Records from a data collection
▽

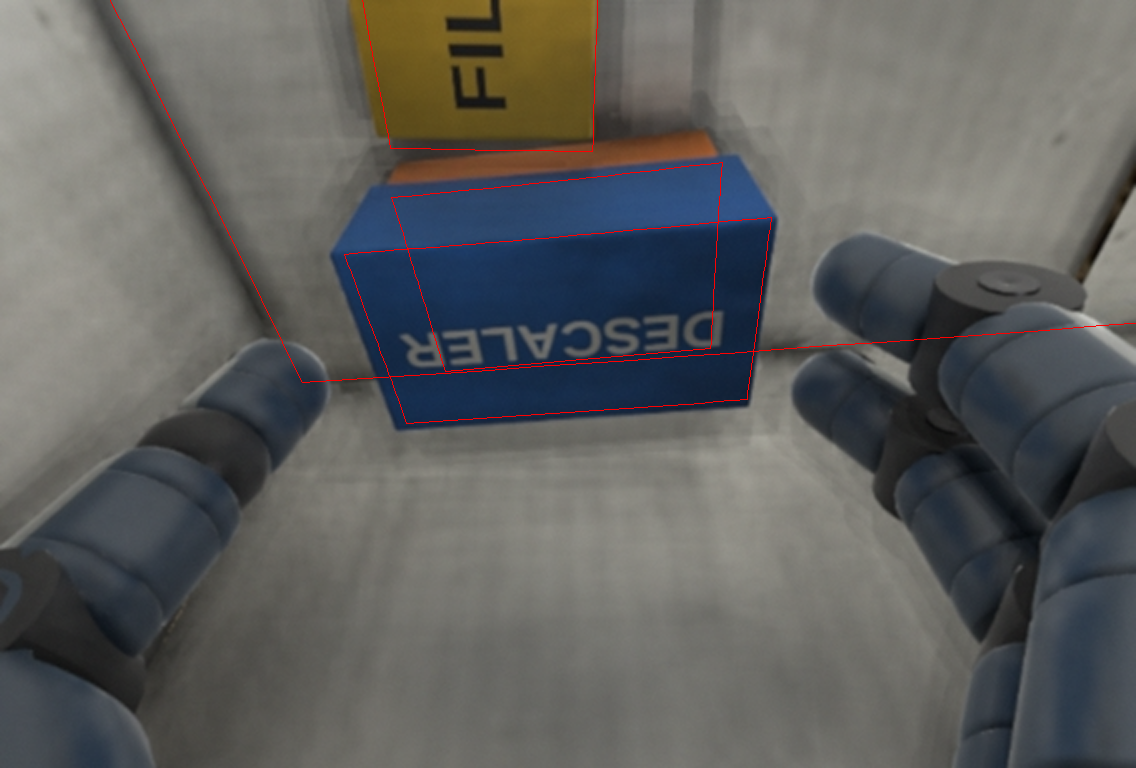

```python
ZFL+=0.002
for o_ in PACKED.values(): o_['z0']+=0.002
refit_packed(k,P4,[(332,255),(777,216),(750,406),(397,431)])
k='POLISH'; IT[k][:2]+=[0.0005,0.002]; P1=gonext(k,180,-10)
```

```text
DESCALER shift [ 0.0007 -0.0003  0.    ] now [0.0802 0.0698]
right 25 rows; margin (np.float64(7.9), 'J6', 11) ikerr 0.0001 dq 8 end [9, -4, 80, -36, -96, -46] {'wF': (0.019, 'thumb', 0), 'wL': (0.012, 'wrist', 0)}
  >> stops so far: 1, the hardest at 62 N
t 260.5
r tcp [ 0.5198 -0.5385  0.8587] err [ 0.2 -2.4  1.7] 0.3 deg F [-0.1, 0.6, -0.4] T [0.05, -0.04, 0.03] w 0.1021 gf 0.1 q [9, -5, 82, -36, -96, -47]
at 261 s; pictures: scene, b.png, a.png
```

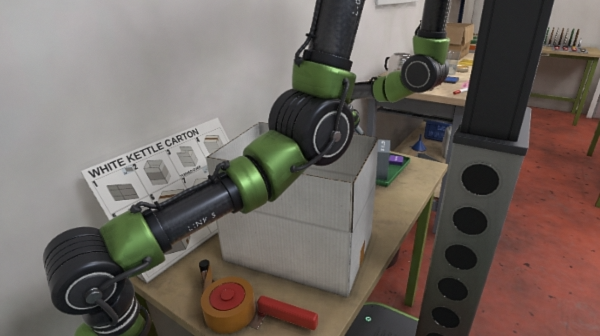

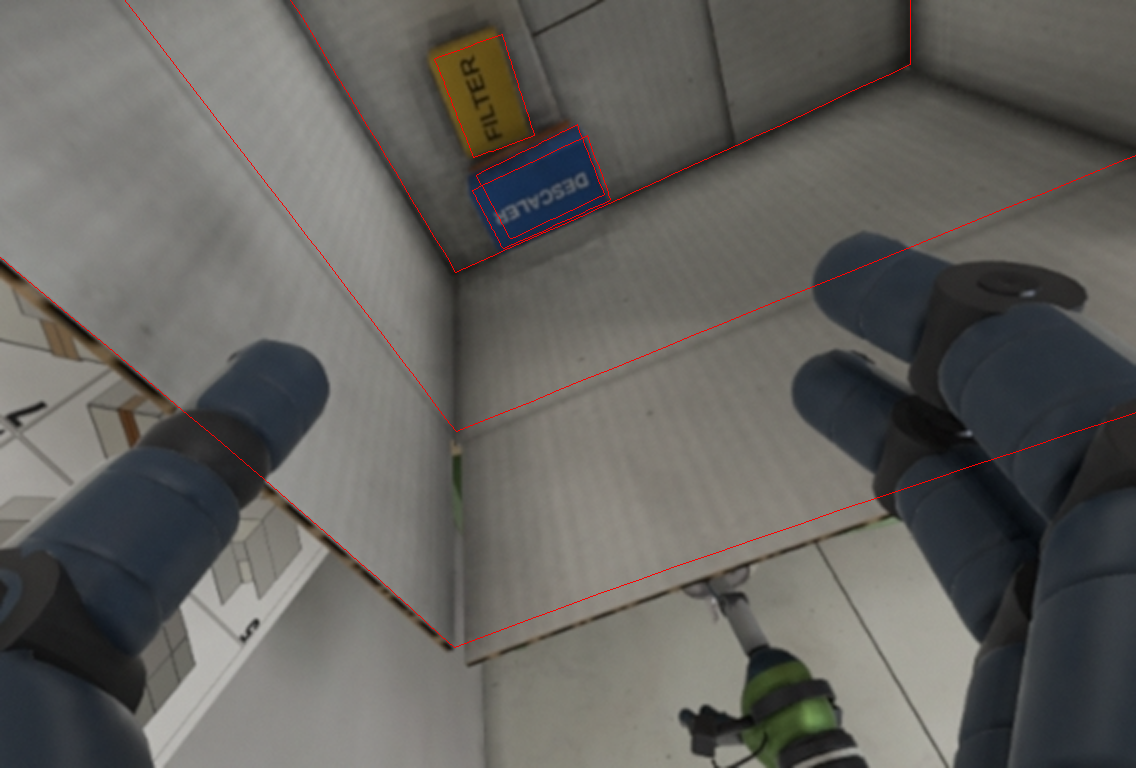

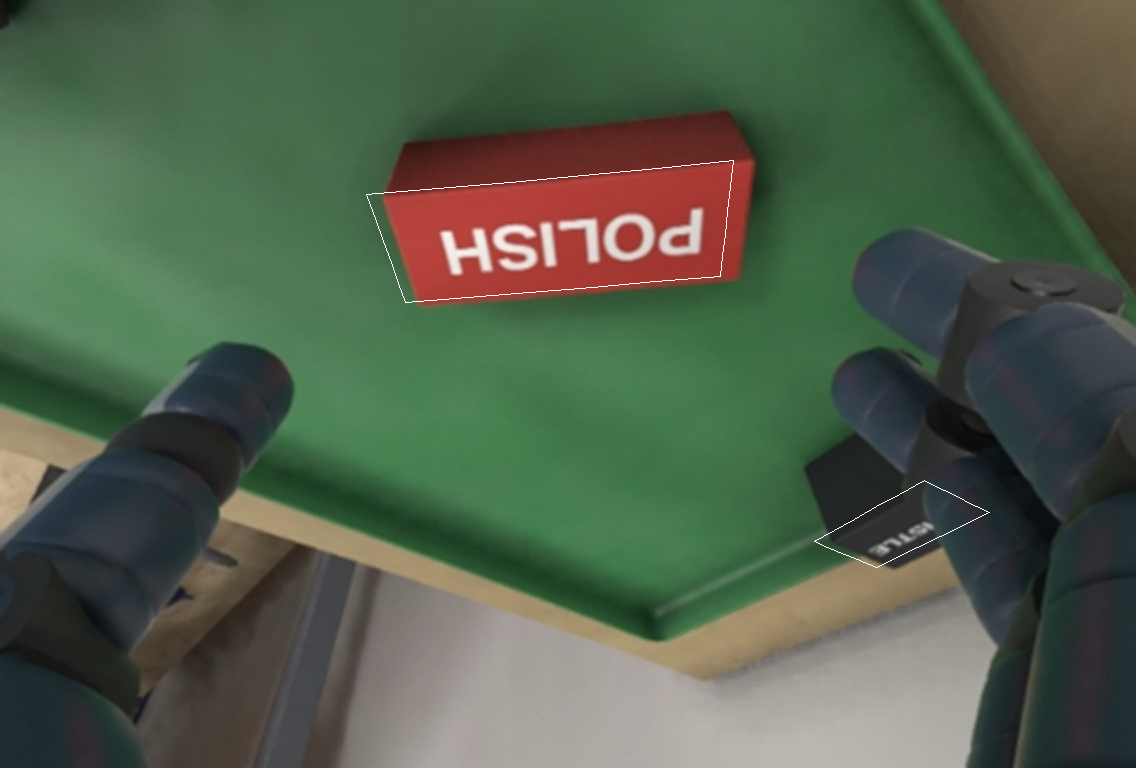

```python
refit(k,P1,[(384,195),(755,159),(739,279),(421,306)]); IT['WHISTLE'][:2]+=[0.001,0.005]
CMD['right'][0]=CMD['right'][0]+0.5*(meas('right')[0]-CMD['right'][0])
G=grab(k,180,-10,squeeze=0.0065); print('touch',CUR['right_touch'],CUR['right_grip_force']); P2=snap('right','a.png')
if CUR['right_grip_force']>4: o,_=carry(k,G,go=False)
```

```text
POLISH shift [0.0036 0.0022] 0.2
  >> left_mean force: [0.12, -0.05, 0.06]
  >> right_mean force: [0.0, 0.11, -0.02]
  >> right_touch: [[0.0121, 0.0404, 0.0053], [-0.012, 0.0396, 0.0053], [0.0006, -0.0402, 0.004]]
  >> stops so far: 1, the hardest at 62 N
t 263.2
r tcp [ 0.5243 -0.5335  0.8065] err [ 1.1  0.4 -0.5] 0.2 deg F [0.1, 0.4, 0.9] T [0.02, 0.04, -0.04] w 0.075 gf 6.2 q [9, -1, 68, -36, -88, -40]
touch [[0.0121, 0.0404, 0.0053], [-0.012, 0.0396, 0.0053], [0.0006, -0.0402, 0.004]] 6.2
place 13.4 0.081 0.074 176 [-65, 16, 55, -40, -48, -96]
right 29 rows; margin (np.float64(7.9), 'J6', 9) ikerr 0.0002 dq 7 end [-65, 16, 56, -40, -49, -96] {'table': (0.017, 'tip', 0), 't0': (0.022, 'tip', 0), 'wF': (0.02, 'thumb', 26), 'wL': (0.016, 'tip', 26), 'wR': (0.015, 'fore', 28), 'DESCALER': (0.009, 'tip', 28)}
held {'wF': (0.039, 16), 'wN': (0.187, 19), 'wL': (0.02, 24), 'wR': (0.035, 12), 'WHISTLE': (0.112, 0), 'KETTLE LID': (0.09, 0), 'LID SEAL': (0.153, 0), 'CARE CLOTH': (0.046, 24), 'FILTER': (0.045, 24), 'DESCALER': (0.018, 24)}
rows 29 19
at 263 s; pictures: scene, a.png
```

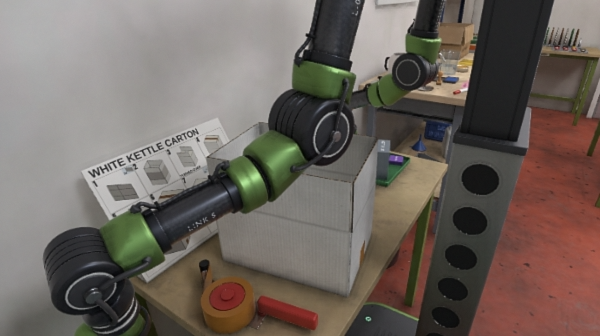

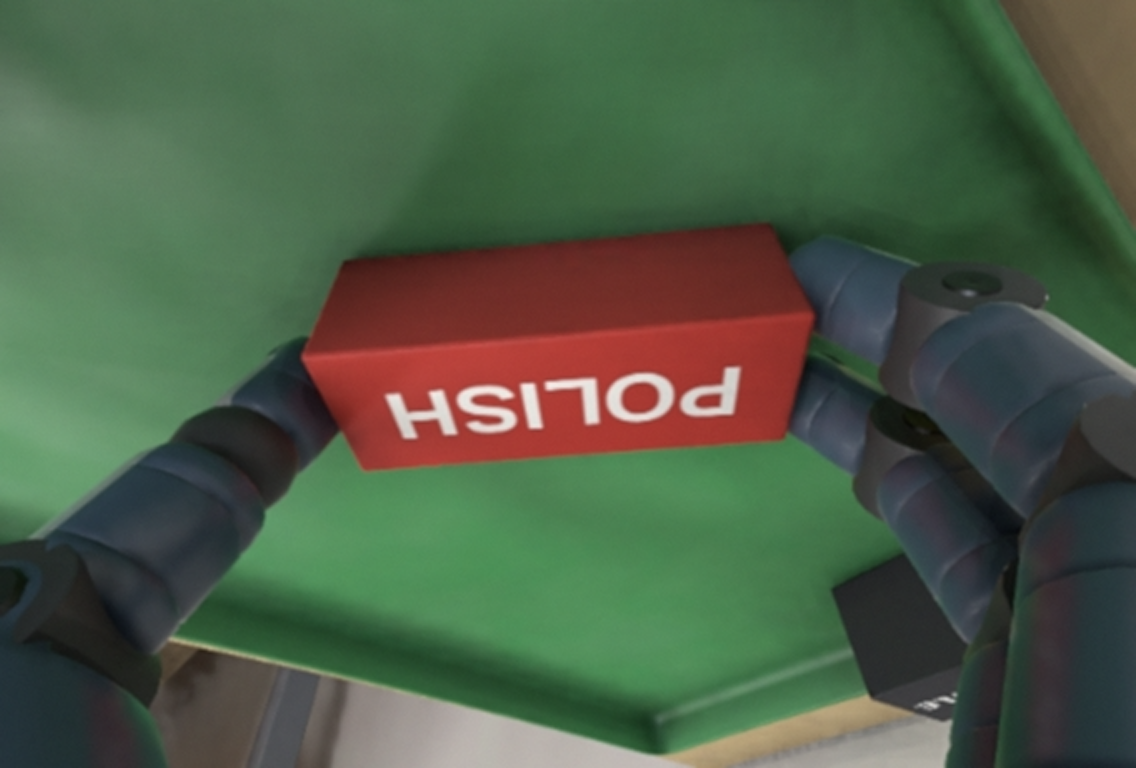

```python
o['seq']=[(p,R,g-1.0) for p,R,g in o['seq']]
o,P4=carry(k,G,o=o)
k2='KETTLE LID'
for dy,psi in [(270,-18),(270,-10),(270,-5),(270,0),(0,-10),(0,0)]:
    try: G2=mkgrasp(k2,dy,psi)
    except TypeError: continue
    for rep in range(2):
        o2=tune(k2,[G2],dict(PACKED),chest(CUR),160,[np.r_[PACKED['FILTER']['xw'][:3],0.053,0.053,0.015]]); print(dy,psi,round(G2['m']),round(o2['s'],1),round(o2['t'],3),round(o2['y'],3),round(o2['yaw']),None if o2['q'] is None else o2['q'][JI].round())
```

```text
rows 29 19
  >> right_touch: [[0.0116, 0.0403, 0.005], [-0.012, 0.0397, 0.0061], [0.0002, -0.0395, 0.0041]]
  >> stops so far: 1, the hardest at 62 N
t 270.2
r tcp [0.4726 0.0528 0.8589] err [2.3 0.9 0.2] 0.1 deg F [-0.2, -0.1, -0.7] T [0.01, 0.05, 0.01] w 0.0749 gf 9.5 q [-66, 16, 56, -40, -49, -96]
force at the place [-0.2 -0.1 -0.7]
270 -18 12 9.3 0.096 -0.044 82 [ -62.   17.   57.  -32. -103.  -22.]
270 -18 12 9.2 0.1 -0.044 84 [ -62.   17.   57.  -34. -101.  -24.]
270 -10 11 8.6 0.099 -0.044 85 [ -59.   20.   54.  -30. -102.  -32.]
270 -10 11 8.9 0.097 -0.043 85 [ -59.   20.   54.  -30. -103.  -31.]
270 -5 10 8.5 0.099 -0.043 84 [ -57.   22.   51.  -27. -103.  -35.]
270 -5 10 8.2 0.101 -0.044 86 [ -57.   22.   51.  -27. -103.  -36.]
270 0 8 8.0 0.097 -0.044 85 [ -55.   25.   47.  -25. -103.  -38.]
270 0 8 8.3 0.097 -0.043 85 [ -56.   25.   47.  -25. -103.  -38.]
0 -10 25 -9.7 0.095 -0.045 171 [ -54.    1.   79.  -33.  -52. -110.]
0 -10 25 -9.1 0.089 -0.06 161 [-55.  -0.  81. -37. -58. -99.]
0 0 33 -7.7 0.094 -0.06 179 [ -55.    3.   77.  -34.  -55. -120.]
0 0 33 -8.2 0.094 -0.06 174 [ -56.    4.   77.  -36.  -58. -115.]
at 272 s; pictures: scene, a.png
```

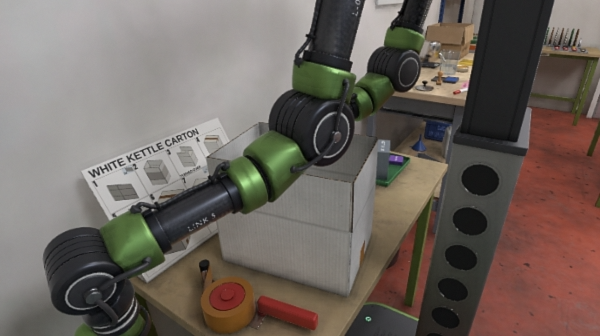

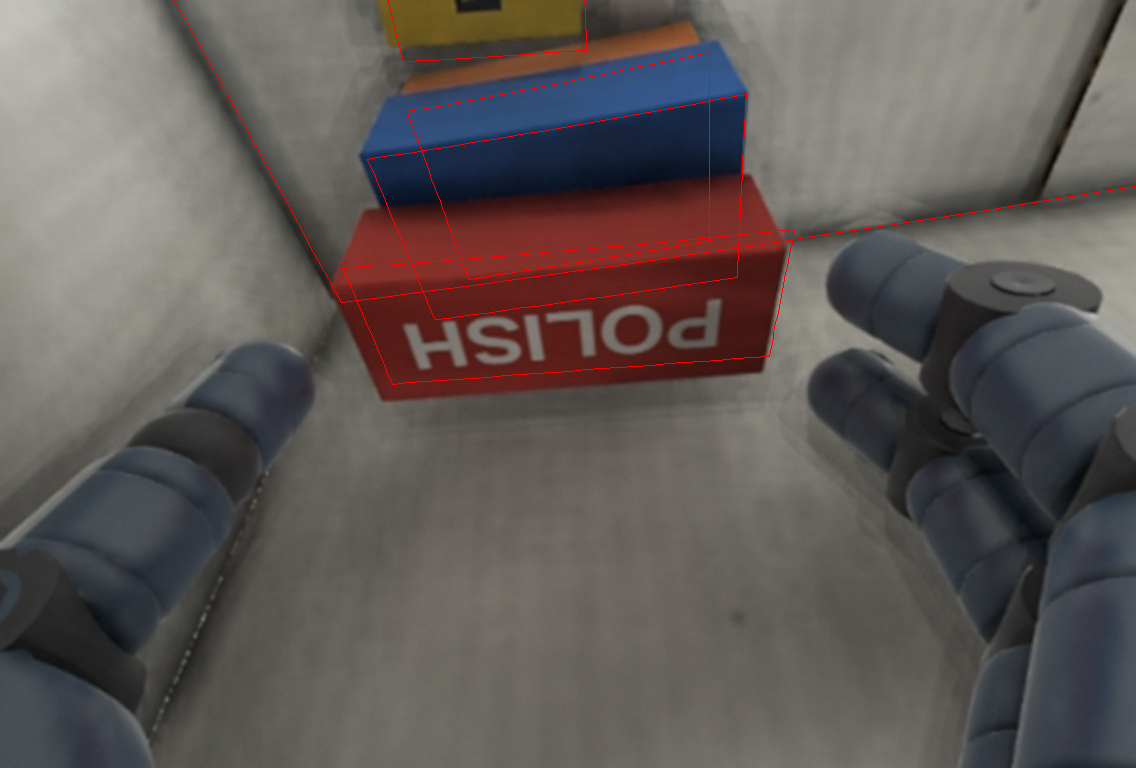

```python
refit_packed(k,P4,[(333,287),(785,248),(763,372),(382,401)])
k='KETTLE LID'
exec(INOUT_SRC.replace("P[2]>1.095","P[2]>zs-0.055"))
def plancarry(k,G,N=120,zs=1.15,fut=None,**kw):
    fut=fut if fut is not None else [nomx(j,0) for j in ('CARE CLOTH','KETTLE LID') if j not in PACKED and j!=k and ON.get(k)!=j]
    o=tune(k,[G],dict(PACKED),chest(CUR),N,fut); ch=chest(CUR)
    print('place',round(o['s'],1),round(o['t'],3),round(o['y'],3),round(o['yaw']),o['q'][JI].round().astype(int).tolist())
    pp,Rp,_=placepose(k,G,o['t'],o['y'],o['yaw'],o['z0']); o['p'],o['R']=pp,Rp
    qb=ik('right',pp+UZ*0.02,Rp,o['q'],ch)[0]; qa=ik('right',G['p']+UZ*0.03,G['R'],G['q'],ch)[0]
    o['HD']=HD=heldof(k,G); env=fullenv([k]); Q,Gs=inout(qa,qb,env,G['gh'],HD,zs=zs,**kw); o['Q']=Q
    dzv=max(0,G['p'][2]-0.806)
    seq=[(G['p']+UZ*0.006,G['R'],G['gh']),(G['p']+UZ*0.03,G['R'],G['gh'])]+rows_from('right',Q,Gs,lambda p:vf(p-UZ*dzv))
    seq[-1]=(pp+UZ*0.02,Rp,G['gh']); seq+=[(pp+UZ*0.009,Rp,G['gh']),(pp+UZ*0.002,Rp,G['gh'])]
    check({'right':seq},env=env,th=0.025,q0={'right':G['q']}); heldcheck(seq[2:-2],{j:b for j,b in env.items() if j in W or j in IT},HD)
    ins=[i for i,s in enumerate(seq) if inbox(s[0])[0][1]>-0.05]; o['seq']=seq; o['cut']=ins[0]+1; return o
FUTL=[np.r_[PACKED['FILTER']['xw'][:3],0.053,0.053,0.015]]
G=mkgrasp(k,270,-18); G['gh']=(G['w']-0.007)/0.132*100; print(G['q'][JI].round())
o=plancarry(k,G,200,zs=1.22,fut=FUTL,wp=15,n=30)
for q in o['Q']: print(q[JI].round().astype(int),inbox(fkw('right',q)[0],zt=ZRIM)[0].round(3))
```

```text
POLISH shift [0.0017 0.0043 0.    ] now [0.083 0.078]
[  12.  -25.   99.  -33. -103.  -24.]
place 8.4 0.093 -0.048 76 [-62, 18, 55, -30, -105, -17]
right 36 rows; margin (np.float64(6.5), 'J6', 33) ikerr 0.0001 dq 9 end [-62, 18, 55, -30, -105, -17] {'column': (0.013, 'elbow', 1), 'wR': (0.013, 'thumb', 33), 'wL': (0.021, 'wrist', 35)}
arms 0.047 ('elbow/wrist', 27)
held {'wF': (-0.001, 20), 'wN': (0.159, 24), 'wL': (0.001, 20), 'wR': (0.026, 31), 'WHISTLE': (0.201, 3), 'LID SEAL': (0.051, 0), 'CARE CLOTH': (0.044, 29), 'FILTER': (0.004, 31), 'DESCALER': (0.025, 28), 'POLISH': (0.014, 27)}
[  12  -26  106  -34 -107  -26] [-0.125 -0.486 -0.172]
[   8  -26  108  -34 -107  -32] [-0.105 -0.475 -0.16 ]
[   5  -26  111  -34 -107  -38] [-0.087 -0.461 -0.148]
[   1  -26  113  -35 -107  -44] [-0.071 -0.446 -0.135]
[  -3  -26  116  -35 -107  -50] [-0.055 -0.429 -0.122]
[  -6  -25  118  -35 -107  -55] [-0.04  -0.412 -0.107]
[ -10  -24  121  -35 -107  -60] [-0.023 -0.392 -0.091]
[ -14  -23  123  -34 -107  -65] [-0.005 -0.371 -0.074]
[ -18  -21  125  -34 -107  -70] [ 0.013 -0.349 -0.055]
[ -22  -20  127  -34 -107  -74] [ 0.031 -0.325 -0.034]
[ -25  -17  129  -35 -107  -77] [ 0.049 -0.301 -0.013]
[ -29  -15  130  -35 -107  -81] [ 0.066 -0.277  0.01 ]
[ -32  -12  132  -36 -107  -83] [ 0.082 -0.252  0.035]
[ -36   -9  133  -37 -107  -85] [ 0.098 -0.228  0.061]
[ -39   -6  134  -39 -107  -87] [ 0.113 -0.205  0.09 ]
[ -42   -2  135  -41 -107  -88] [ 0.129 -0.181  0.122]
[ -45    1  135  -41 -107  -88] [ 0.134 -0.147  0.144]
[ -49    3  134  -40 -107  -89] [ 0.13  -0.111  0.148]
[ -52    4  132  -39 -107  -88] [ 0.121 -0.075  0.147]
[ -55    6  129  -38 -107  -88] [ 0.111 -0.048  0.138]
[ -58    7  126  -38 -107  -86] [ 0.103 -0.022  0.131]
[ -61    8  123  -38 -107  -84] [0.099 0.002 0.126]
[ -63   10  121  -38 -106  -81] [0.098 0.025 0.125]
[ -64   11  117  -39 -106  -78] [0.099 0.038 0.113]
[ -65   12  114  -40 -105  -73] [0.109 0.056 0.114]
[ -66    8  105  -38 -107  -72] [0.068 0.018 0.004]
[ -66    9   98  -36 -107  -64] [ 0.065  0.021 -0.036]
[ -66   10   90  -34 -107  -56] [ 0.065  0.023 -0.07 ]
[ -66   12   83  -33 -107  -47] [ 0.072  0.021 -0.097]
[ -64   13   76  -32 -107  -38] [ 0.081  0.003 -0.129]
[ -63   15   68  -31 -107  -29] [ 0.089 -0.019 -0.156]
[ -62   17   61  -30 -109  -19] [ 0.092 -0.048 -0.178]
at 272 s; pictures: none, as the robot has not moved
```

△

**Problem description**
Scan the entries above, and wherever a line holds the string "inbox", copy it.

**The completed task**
    ins=[i for i,s in enumerate(seq) if inbox(s[0])[0][1]>-0.05]; o['seq']=seq; o['cut']=ins[0]+1; return o
for q in o['Q']: print(q[JI].round().astype(int),inbox(fkw('right',q)[0],zt=ZRIM)[0].round(3))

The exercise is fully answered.